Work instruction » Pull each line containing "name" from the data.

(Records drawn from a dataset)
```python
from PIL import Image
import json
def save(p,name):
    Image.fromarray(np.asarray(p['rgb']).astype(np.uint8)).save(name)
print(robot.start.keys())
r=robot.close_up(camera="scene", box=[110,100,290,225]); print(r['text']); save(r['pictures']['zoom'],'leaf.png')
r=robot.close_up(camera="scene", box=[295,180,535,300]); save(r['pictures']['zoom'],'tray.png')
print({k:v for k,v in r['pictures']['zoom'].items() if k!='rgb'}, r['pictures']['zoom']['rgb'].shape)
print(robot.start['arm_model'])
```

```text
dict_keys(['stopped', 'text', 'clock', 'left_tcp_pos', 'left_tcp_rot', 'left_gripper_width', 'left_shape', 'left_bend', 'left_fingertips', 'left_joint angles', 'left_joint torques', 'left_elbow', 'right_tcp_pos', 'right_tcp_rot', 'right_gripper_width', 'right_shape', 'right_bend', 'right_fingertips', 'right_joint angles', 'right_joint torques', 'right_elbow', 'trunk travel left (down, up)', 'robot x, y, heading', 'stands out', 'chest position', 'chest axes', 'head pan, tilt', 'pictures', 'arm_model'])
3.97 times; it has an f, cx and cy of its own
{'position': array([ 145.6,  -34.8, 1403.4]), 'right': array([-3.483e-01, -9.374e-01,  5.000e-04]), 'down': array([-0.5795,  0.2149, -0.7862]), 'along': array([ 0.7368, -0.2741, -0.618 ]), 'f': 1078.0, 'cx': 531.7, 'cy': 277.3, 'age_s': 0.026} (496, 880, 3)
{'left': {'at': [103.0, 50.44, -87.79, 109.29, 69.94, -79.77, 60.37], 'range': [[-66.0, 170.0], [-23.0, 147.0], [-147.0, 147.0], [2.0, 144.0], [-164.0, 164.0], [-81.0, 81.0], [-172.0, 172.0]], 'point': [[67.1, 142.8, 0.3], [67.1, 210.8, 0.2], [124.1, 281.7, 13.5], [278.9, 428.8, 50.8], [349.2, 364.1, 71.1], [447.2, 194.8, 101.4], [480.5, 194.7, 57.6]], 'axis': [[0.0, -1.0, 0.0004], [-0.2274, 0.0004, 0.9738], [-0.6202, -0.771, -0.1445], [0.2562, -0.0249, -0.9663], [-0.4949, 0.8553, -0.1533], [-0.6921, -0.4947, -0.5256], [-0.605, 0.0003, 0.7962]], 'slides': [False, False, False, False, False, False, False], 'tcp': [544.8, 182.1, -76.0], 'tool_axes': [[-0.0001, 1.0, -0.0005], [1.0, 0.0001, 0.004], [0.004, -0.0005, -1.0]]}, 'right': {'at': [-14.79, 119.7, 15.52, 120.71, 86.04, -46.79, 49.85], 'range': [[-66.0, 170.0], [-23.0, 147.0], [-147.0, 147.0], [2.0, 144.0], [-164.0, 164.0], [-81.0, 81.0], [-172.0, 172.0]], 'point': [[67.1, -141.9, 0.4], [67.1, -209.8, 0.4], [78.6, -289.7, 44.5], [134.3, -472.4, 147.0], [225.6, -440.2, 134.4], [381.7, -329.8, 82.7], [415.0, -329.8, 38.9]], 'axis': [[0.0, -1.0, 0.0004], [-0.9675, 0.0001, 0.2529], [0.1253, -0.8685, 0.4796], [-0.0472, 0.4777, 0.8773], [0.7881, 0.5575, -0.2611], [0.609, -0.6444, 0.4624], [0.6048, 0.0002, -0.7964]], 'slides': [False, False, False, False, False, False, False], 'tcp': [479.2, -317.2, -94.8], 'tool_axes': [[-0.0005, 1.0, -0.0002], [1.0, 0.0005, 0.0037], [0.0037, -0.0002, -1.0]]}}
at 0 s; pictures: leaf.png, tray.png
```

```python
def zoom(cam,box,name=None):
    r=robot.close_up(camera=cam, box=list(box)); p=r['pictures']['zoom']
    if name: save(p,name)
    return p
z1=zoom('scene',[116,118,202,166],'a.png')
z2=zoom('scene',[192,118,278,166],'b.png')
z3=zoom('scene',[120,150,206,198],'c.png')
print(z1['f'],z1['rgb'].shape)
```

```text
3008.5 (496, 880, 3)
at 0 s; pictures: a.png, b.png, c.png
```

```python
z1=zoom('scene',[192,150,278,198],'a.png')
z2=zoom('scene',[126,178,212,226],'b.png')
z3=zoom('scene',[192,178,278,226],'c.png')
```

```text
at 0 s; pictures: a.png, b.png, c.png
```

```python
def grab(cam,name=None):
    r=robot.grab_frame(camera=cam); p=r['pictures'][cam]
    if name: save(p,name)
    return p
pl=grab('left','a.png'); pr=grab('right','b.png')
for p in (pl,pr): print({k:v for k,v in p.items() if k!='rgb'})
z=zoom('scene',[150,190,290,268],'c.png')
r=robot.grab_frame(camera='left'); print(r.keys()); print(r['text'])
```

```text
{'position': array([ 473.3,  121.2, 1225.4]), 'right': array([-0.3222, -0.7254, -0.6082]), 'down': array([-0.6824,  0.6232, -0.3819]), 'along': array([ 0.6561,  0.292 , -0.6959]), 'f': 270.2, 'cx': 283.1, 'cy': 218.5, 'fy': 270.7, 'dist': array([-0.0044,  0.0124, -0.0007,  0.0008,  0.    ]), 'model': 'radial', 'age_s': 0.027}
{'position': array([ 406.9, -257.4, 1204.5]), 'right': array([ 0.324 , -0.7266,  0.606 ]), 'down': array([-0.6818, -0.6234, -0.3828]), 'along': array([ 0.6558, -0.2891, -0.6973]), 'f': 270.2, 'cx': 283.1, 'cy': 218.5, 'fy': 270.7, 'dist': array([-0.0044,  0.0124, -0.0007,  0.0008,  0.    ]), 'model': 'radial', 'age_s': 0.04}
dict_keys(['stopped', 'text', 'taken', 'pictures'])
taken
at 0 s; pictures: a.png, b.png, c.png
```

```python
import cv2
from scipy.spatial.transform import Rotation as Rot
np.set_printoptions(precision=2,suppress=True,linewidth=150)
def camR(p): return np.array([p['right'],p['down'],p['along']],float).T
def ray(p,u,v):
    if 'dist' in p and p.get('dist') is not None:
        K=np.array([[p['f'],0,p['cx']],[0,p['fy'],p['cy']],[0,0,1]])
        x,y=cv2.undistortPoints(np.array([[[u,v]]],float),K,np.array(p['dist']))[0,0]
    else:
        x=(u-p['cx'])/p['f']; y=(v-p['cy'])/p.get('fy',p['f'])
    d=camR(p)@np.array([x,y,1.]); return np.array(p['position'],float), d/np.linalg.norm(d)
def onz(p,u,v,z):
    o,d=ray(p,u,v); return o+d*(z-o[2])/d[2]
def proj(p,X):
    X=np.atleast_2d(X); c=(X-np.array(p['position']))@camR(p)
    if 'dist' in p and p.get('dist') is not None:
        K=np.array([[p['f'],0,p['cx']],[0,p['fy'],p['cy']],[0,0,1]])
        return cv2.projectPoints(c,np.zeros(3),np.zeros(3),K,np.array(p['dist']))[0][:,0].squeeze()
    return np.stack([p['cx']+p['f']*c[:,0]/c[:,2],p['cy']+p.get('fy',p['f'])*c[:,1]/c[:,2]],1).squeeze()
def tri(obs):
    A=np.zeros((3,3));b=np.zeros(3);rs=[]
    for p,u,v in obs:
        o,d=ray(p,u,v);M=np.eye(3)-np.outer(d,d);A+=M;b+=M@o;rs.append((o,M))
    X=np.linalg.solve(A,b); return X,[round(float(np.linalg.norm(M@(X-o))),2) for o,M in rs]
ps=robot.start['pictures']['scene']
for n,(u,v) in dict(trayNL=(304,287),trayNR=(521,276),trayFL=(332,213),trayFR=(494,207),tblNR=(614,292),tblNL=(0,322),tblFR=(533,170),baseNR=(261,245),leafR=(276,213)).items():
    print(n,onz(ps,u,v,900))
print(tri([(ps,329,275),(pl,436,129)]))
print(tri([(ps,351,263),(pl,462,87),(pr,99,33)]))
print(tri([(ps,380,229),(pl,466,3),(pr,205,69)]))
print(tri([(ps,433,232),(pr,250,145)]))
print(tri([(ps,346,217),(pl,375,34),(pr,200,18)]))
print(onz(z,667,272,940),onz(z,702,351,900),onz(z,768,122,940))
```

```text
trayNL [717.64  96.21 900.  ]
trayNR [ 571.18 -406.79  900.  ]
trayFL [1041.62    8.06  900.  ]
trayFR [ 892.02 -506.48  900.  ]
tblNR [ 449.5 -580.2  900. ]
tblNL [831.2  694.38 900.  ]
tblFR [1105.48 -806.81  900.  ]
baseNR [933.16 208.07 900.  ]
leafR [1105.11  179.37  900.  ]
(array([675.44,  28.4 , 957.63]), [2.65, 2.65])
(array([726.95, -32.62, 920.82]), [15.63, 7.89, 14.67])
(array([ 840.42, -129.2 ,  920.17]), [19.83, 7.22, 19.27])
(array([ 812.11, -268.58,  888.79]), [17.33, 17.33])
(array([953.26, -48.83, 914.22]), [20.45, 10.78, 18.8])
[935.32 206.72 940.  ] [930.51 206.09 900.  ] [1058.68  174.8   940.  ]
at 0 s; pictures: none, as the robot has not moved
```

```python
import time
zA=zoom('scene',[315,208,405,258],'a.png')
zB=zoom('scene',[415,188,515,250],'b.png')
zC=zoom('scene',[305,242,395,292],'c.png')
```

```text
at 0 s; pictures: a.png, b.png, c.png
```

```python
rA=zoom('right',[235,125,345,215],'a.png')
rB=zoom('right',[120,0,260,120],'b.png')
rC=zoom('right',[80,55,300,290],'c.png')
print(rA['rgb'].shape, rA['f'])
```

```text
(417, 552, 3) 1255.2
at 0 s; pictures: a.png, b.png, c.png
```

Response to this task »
def save(p,name):
    Image.fromarray(np.asarray(p['rgb']).astype(np.uint8)).save(name)
def zoom(cam,box,name=None):
    if name: save(p,name)
def grab(cam,name=None):
    if name: save(p,name)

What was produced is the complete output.